Mais voici que, cependant que je parle, on l'approche du feu ; ce qui y restait de saveur s'exhale, l'odeur s'évanouit, sa couleur se change, sa figure se perd, sa grandeur augmente, il devient liquide, il s'échauffe [...].

La même cire demeure-telle après ce changement ? Il faut avouer qu'elle demeure, et personne ne le peut nier.

Qu'est-ce donc que l'on connaissait en ce morceau de cire avec tant de distinction ? Certes ce ne peut être rien de tout ce que j'y ai remarqué par l'entremise des sens, puisque toutes les choses qui tombaient sous le goût, ou l'odorat, ou la vue, ou l'attouchement, ou l'ouïe, se trouvent changées, et cependant la même cire demeure." DESCARTES Dans ses Méditations métaphysiques, Descartes expose son cheminement, partant de la nécessité du doute à la première certitude du Cogito, suivie par la garantie d'un savoir enfin possible grâce à la certitude de l'existence de Dieu.

Dans ce passage, extrait de la Méditation seconde, il n'est pas encore parvenu à cette certitude.

Ainsi, comment un morceau de cire peut-il être encore de la cire, alors que sous l'action de la chaleur, il change du tout au tout ? Sous leur apparente stabilité, les choses sont changeantes, au point qu'il est difficile d'en dégager des caractéristiques solides.

Et pourtant, les images diverses par lesquelles je me représente la cire ne sont pas le fait de l'imagination.

Dès lors, qu'est-ce, finalement, que ce morceau de cire ? Un objet doit toujours être identique à lui-même pour être dénommé et connu en tant que tel. Comment pouvons-nous penser les objets en eux-mêmes ? Les données que nous fournissent les sens et l'imagination reproductrice ne sont-elles par erronées ? Pour être objective, la connaissance doit dépasser la multiplicité des représentations sensibles. C'est la raison qui observe L'homme de science ne se borne pas à regarder ce qui l'entoure, à la manière d'un touriste visitant un pays étranger.

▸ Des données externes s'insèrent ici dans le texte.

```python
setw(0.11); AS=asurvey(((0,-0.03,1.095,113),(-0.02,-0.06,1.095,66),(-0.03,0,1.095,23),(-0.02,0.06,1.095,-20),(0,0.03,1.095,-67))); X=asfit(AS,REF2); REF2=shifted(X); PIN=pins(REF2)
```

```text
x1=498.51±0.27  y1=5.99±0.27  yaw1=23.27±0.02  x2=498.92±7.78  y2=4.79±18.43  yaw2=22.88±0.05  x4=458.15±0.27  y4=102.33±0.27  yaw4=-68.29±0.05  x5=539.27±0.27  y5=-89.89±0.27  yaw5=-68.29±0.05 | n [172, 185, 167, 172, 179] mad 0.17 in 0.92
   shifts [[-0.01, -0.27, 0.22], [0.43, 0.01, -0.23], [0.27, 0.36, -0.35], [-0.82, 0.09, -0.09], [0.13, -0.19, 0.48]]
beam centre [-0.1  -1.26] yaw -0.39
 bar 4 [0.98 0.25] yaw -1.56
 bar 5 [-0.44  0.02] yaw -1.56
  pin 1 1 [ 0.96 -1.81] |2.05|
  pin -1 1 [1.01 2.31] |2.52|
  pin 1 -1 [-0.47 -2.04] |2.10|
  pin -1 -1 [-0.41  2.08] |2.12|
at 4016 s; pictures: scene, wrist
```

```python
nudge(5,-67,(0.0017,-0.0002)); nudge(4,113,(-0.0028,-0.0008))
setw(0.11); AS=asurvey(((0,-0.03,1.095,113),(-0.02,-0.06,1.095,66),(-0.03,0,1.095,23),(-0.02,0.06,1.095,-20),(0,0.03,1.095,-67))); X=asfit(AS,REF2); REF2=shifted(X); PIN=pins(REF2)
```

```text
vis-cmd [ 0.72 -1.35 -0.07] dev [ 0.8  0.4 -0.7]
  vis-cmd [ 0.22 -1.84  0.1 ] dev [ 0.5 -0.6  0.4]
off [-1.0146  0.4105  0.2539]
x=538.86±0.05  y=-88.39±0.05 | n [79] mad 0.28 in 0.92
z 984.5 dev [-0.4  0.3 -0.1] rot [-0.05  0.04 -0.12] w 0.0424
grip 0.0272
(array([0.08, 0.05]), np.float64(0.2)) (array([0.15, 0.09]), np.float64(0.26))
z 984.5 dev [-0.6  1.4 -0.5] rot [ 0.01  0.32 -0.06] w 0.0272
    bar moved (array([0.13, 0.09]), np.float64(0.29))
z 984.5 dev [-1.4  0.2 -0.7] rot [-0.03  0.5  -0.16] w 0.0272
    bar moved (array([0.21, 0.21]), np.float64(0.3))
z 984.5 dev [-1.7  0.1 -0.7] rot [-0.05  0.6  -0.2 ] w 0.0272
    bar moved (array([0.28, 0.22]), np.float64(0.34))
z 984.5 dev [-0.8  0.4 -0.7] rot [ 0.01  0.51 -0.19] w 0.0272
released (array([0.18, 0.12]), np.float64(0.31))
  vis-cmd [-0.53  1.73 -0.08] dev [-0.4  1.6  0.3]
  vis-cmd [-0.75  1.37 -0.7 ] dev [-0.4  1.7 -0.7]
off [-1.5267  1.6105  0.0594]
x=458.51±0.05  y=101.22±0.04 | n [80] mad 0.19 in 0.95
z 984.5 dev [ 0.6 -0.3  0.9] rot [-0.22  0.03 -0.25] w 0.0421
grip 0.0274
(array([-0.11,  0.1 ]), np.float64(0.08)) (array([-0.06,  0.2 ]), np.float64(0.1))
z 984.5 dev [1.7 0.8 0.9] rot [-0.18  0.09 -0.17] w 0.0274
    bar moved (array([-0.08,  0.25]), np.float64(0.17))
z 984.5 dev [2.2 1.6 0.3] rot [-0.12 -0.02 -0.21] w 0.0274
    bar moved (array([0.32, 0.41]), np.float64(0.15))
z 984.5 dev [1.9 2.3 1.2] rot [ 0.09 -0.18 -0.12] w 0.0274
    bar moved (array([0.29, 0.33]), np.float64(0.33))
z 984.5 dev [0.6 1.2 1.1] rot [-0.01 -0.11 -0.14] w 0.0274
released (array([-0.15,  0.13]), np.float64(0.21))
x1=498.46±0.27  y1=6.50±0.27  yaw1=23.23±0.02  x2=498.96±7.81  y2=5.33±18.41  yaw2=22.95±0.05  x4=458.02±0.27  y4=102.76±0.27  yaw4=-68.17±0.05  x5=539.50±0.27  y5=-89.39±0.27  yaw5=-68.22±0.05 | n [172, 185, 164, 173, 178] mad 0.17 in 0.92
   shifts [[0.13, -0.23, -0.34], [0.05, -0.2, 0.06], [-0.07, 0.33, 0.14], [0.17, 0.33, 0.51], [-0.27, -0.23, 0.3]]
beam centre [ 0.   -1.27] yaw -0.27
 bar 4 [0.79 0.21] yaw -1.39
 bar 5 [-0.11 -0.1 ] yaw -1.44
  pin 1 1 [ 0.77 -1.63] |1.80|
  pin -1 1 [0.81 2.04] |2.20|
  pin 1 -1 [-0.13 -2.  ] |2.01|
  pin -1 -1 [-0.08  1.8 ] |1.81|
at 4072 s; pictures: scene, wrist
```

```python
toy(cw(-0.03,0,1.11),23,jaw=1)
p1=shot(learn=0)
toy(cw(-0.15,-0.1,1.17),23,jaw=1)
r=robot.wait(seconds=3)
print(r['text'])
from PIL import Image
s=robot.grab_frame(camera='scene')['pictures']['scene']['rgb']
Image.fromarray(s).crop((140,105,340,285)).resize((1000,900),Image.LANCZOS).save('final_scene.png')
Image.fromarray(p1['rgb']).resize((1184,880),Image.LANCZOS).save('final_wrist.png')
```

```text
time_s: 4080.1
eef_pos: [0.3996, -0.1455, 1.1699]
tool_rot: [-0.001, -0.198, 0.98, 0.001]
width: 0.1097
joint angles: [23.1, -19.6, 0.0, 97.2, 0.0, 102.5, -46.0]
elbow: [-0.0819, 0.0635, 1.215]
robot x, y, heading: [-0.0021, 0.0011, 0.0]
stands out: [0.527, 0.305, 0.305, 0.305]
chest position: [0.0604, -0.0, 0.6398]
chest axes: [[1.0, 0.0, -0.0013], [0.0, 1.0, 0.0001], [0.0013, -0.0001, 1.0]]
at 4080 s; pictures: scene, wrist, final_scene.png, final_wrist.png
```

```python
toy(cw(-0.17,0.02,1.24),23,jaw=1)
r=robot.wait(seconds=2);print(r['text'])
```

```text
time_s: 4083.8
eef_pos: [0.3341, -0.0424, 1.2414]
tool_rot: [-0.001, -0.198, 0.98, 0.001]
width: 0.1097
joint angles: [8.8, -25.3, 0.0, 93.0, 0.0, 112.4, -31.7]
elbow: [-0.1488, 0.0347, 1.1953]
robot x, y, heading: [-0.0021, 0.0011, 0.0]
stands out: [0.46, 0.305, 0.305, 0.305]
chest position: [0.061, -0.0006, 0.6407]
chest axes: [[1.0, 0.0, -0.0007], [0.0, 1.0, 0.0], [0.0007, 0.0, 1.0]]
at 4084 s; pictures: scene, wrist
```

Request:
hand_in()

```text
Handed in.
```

Pour lui, observer signifie détailler.

Face à un phénomène donné, il sépare les éléments qu'il connaît déjà de ceux qu'il ignore.

S'il parvient à un tel résultat, c'est uniquement parce qu'il ne se contente pas d'observer avec ses yeux.

Sa raison le guide. « ...

Devant le réel le plus complexe, si nous étions livrés à nous-mêmes c'est du côté du pittoresque, du pouvoir évocateur que nous chercherions la connaissance; le monde serait notre représentation.

Par contre si nous étions livrés tout entiers à la société, c'est du côté du général, de l'utile, du convenu que nous chercherions la connaissance; le monde serait notre convention.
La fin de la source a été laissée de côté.